In an effort to elucidate some of these mysteries, scientists led by neuroscientist Gregory S. Berns, from the Department of Psychology at Emory University in Atlanta, GA, set out to investigate word processing in the canine brain.

Ashley Prichard, a doctoral candidate in Emory’s Department of Psychology, is the first author of the paper, which was published in the journal Frontiers in Neuroscience.

Prichard explains the motivation for the study, saying “Many dog owners think that their dogs know what some words mean, but there really isn’t much scientific evidence to support that.”

“We wanted to get data from the dogs themselves — not just owner reports,” the first author adds.

Senior author Berns continues, “We know that dogs have the capacity to process at least some aspects of human language since they can learn to follow verbal commands.”

“Previous research, however, suggests dogs may rely on many other cues to follow a verbal command, such as gaze, gestures, and even emotional expressions from their owners,” says the researcher.

This new study was part of the Dog Project — a neuroscientific endeavor founded by Berns in which researchers trained dogs, for the first time, to enter and sit still inside a functional magnetic resonance imaging (fMRI) scanner, without being restrained or sedated.

For the experiment, researchers taught 12 dogs of different breeds two different words and trained them to distinguish between the corresponding toys that the words denoted.

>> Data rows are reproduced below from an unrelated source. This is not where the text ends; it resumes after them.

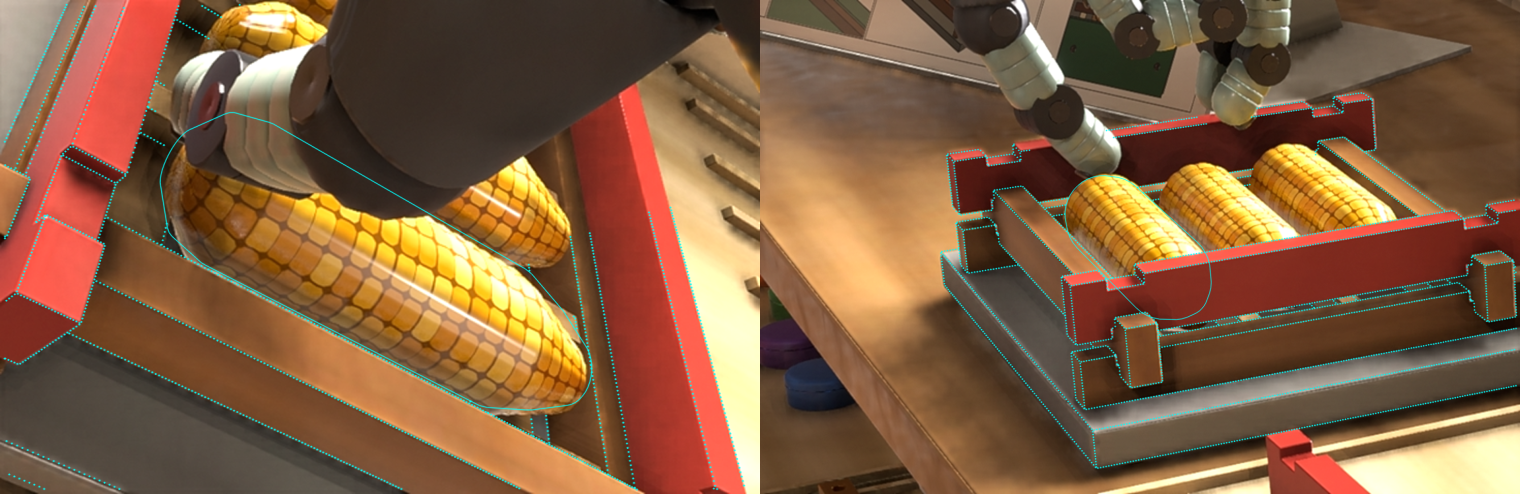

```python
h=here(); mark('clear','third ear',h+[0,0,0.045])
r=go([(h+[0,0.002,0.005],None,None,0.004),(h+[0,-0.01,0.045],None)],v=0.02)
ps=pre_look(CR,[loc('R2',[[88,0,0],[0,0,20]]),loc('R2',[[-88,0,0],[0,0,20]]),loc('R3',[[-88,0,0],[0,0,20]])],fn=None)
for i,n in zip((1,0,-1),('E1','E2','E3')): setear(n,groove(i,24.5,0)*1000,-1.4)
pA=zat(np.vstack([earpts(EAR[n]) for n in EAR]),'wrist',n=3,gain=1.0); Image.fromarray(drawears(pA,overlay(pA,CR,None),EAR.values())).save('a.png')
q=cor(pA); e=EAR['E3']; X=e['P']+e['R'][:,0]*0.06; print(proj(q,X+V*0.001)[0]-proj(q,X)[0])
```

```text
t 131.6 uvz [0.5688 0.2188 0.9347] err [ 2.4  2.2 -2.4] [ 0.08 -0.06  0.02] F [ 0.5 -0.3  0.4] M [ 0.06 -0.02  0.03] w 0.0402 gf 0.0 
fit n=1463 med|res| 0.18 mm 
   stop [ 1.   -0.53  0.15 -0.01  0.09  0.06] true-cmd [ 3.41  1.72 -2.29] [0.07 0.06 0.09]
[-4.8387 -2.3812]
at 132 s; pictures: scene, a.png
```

At the end of the training period, which lasted for months, the dogs demonstrated that they could discern between the two objects by choosing and fetching the right one when prompted by the owner.

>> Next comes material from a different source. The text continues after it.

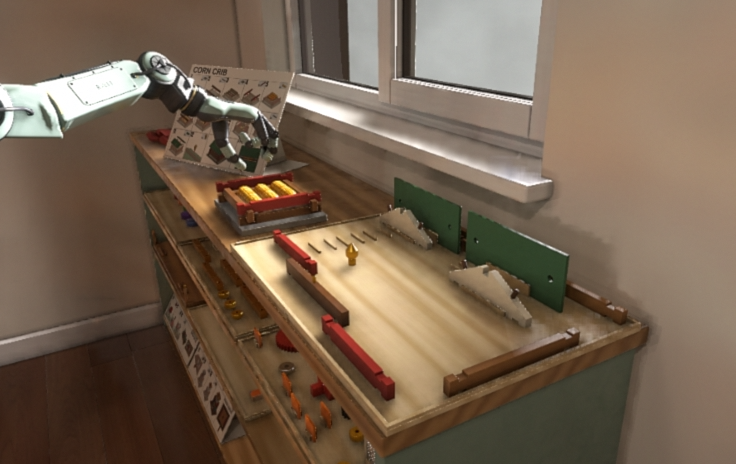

Then, inside the fMRI scanner, the dogs heard both the words they had been trained to recognize and new pseudowords. For instance, the owner would say the words “piggy” or “monkey” several times and then hold up the corresponding toys.

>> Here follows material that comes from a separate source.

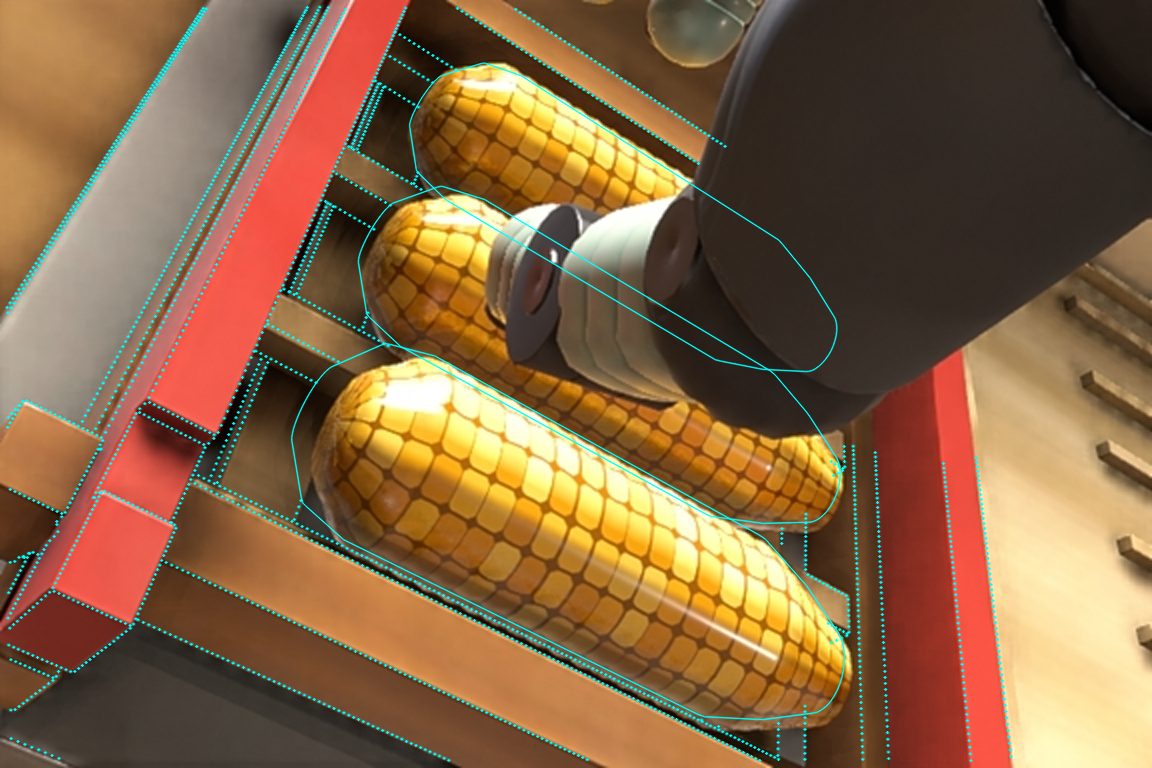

Then, the owner would use control pseudo-words like “bobbu” and “bodmick” and hold up new, random objects, such as a hat or a doll.

When comparing the neural response to the known words and the reaction to new words, the results showed a greater bilateral activation in the brain’s parietotemporal cortex in response to pseudo-words.

Prichard and colleagues believe that the parietotemporal cortex may be the canine equivalent to the angular gyrus in humans, a brain area that processes lexical differences.

However, the researchers also identified “a subset” of dogs for which the new pseudo-words activated other brain areas, such as the left temporal cortex and amygdala, the left caudate nucleus, and the thalamus.

The scientists explain the significance of the findings. Prichard says, “We expected to see that dogs neurally discriminate between words that they know and words that they don’t.”

What’s surprising, is that the result is opposite to that of research on humans — people typically show greater neural activation for known words than novel words.”

First author, Ashley Prichard

The researchers point out that dogs of different breeds may have different cognitive skills, and that this could be a limitation of the study. Also, mapping the neural circuitry in dogs, in general, is challenging because of varying brain sizes and potentially different levels of intelligence, add the authors.

“Dogs may have varying capacity and motivation for learning and understanding human words,” Berns says, “but they appear to have a neural representation for the meaning of words they have been taught, beyond just a low-level Pavlovian response.”

However, the researchers point out that the findings do not necessarily imply that spoken words are the best way of communicating with a dog.

In fact, another study carried out by Prichard and Berns earlier this year suggests that the canine brain circuitry responsible for processing reward and facilitating learning is connected to and depends more on visual and olfactory information than it does on verbal cues.

Therefore, “verbal commands may be the least efficient way to train dogs,” concluded the previous study.

“When people want to teach their dog a trick, they often use a verbal command because that’s what we humans prefer,” Prichard says.

“From the dog’s perspective, however, a visual command might be more effective, helping the dog learn the trick faster.”